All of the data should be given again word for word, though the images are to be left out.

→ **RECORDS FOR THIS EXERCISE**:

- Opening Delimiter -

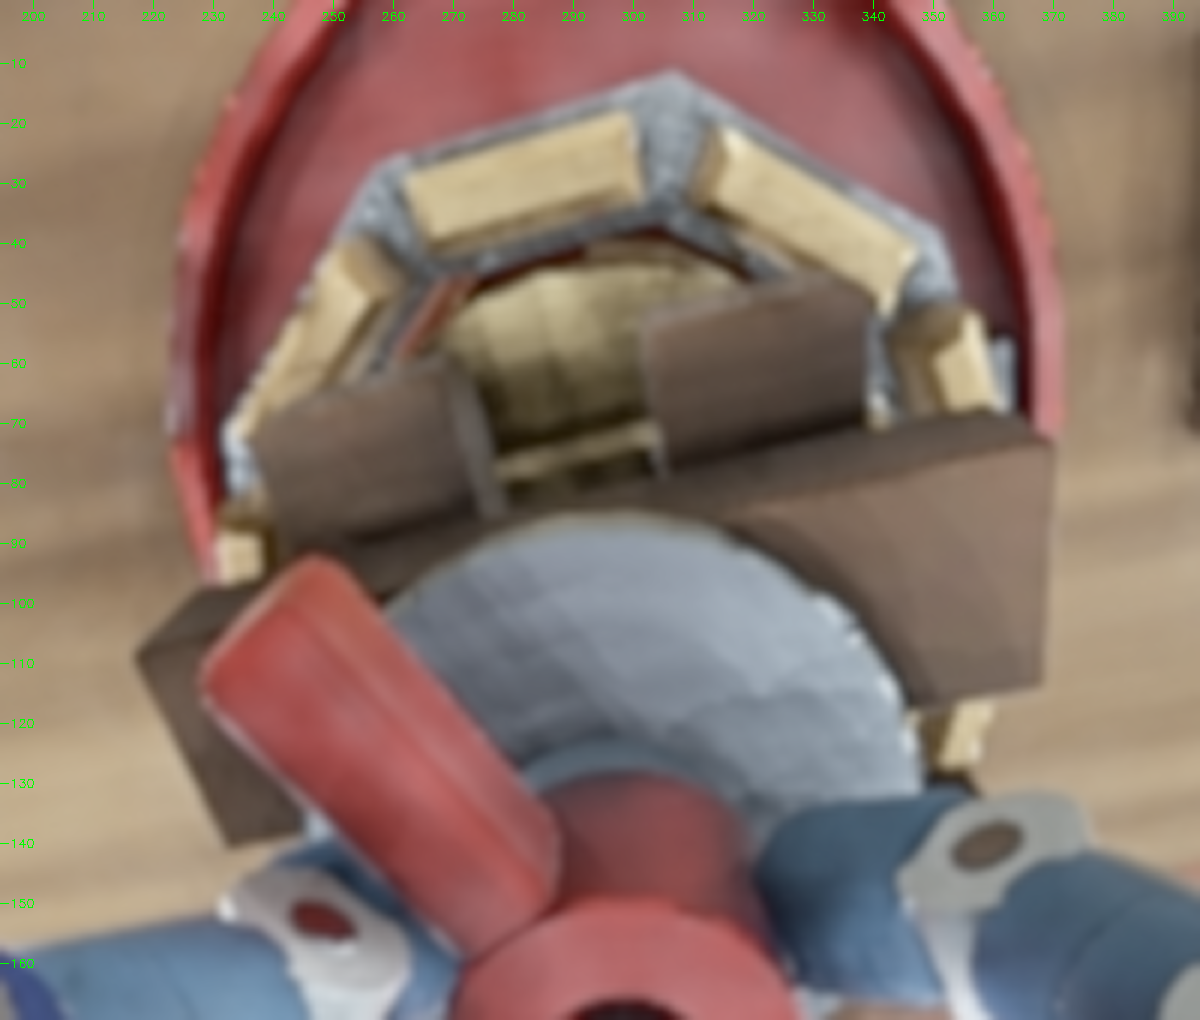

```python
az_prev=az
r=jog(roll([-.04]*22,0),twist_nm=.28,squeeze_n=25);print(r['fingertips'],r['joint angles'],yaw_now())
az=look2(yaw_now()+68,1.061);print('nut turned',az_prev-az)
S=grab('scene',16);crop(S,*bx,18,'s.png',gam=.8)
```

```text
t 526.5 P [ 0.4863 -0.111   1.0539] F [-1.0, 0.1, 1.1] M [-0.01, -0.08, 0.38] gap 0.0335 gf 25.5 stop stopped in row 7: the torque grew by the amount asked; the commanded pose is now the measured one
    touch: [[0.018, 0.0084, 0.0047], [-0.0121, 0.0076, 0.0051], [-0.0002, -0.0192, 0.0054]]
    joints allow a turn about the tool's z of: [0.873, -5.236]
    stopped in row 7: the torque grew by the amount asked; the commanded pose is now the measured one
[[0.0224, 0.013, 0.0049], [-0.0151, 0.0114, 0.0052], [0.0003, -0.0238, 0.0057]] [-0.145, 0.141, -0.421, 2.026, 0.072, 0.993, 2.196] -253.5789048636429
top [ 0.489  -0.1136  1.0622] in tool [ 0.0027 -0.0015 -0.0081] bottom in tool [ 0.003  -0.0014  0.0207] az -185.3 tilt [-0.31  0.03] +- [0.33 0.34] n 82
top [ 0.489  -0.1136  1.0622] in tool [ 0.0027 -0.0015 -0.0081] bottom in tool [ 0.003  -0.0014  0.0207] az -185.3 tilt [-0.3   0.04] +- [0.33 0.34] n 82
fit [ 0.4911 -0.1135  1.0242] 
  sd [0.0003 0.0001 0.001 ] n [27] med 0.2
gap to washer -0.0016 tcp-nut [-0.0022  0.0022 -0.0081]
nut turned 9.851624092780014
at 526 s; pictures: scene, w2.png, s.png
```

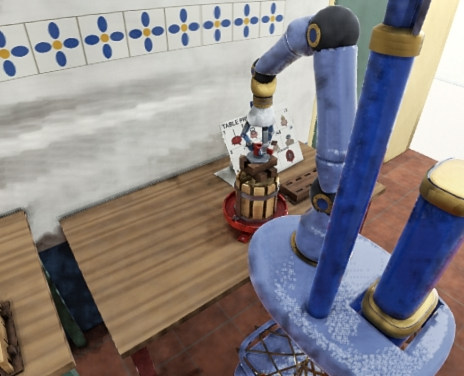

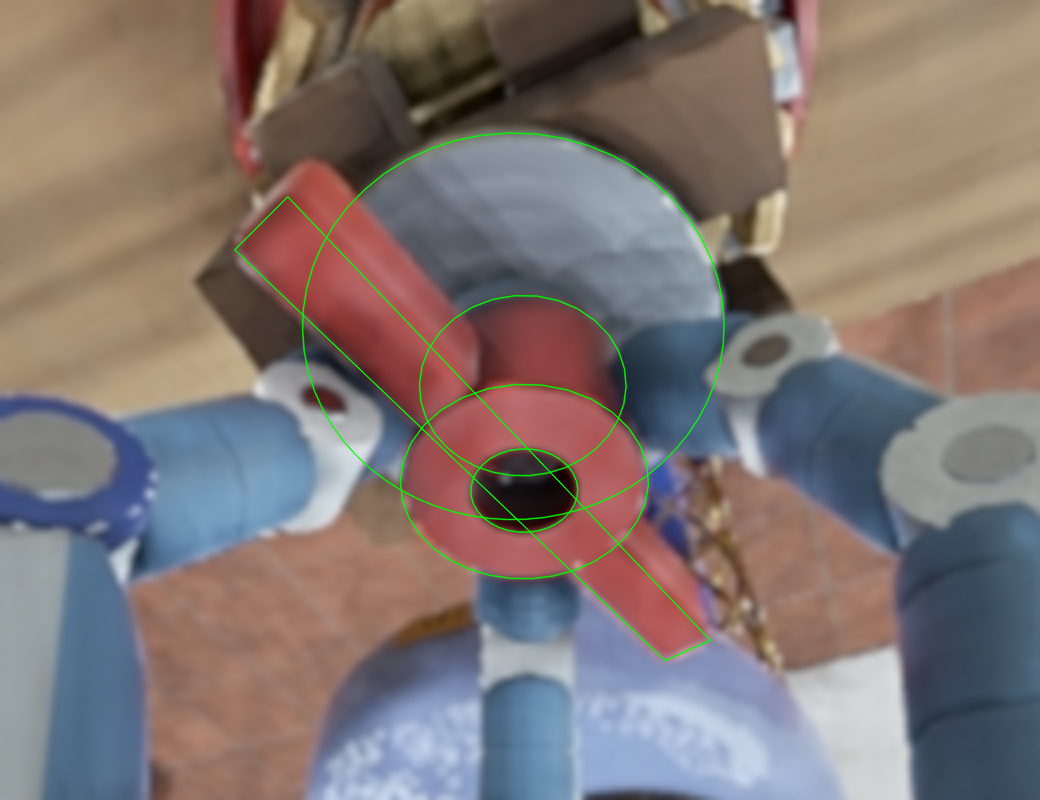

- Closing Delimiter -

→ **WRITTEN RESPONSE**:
```python
az_prev=az
r=jog(roll([-.04]*22,0),twist_nm=.28,squeeze_n=25);print(r['fingertips'],r['joint angles'],yaw_now())
az=look2(yaw_now()+68,1.061);print('nut turned',az_prev-az)
S=grab('scene',16);crop(S,*bx,18,'s.png',gam=.8)
```

```text
t 526.5 P [ 0.4863 -0.111   1.0539] F [-1.0, 0.1, 1.1] M [-0.01, -0.08, 0.38] gap 0.0335 gf 25.5 stop stopped in row 7: the torque grew by the amount asked; the commanded pose is now the measured one
    touch: [[0.018, 0.0084, 0.0047], [-0.0121, 0.0076, 0.0051], [-0.0002, -0.0192, 0.0054]]
    joints allow a turn about the tool's z of: [0.873, -5.236]
    stopped in row 7: the torque grew by the amount asked; the commanded pose is now the measured one
[[0.0224, 0.013, 0.0049], [-0.0151, 0.0114, 0.0052], [0.0003, -0.0238, 0.0057]] [-0.145, 0.141, -0.421, 2.026, 0.072, 0.993, 2.196] -253.5789048636429
top [ 0.489  -0.1136  1.0622] in tool [ 0.0027 -0.0015 -0.0081] bottom in tool [ 0.003  -0.0014  0.0207] az -185.3 tilt [-0.31  0.03] +- [0.33 0.34] n 82
top [ 0.489  -0.1136  1.0622] in tool [ 0.0027 -0.0015 -0.0081] bottom in tool [ 0.003  -0.0014  0.0207] az -185.3 tilt [-0.3   0.04] +- [0.33 0.34] n 82
fit [ 0.4911 -0.1135  1.0242] 
  sd [0.0003 0.0001 0.001 ] n [27] med 0.2
gap to washer -0.0016 tcp-nut [-0.0022  0.0022 -0.0081]
nut turned 9.851624092780014
at 526 s; pictures: scene, w2.png, s.png
```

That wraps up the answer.